S’appuyant sur les résultats d’une enquête menée dans différentes villes de France, la contribution proposée cherche à éclairer ces liens complexes que la littérature entretient avec la société et la ville. Il s’agit donc de décliner et d’analyser finement différents témoignages d’une appropriation et d’une instrumentalisation sociale des œuvres littéraires :
– les projets d’aménagements littéraires (soit des inscriptions matérielles de la littérature dans la ville) ;
– les pratiques touristiques et mises en valeur de lieux et parcours littéraires ;
– la mobilisation d’écrivains ou d’œuvres littéraires dans le cadre de certaines politiques publiques territoriales pour créer ou renforcer du lien social ;
–  l’organisation d’évènements littéraires comme moments culturels privilégiés d’une ville, etc.

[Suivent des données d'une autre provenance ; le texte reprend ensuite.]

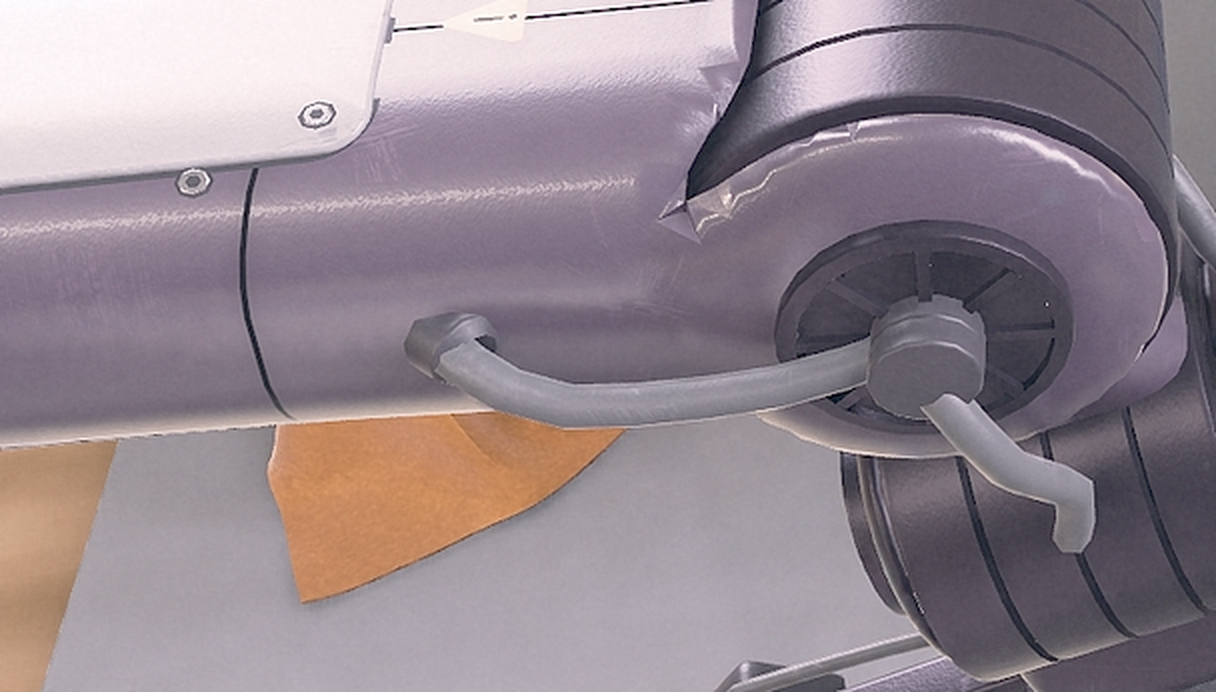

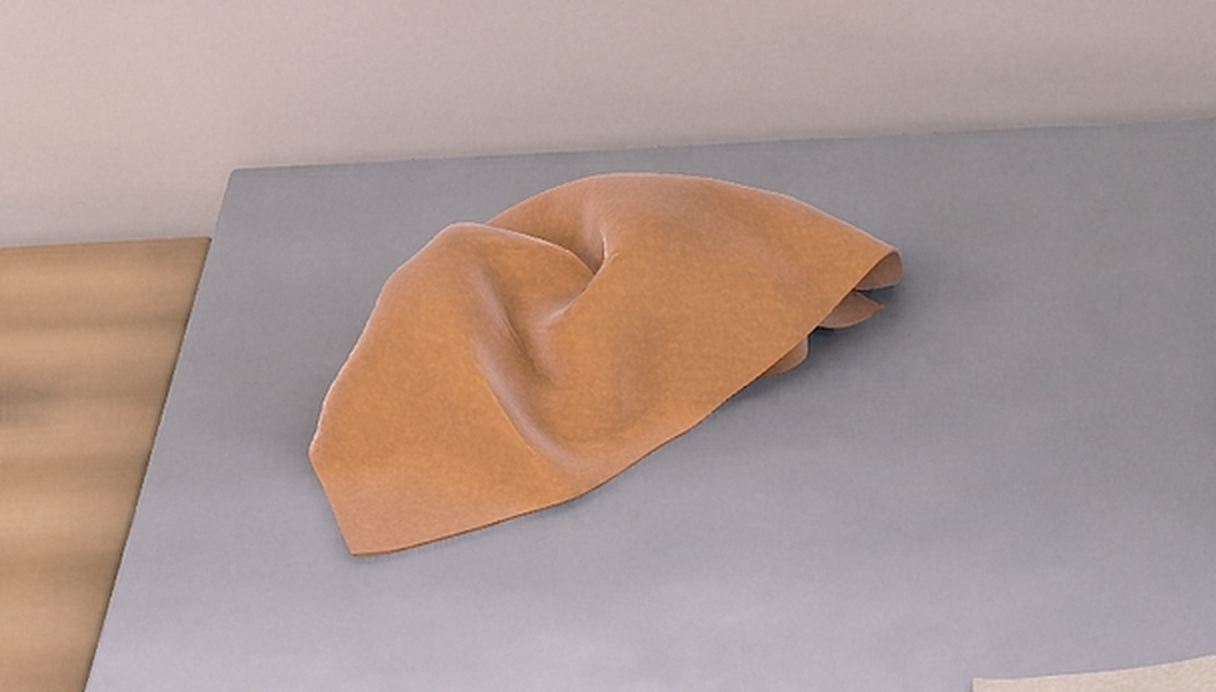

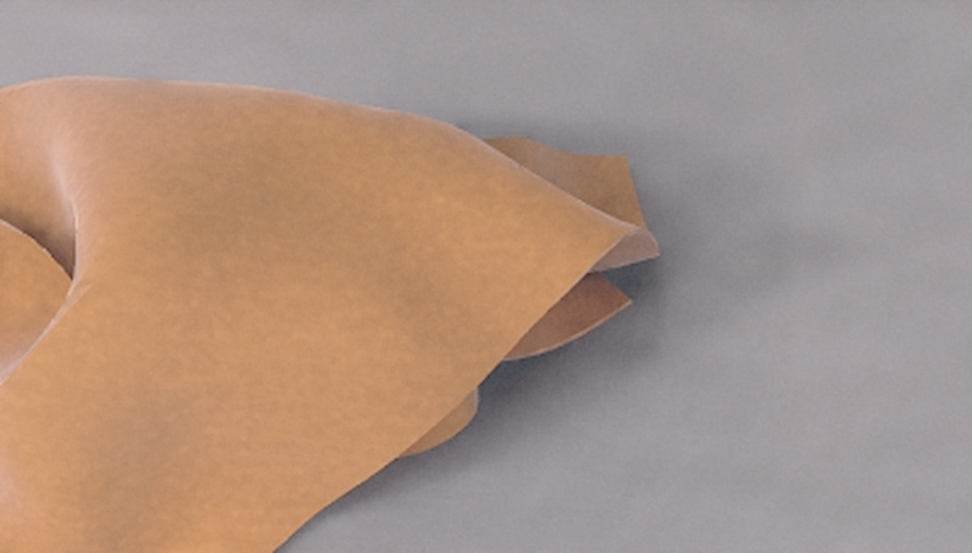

Les liens entre espace fictionnel et espace réel sont de fait investis depuis une entrée renouvelée. Il ne s’agit en effet pas seulement de s’intéresser à la transfiguration de l’espace réel dans l’espace fictionnel mais d’apprécier aussi et surtout comment l’espace créé par la littérature – en influençant l’imaginaire social, et en étant intégré par certains professionnels de la production et de la gestion urbaine – influence en retour l’espace réel. L’enjeu consiste à proposer une autre lecture de l’espace géographique en éclairant comment s’opère le passage d’une géographie littéraire fictive mise en mots et en images dans l’œuvre littéraire à une géographie littéraire inscrite dans la réalité même de la ville dans sa matérialité. Cette réflexion sur les phénomènes de diffusion, d’appropriation et d’instrumentalisation sociales de la littérature permet de poser quelques jalons supplémentaires pour une « géographie de la littérature » que Marc Brosseau (2002) et Armand Fremont (2005) appelaient de leurs vœux.  Elle précise comment la littérature constitue un référent pour vivre, parler et agir sur la ville et apporte une contribution à la compréhension de la production, de la gestion et du vécu des espaces urbains en soulevant des enjeux importants pour la géographie.

 – Brosseau, 2002, “ »It isn’t the place that does the writing » : lieux et écriture chez Bukowski”, Géographie et Cultures, n°44, pp.5-33.
– Eco U., 1965, L’œuvre ouverte, Paris, éd. du Seuil, 315p.
– Fremont A., 2005, Aimez-vous la géographie ?, éd. Flammarion, 365p.
– Goodman N., 1992 (1978), Manières de faire des mondes, Gallimard, 228p.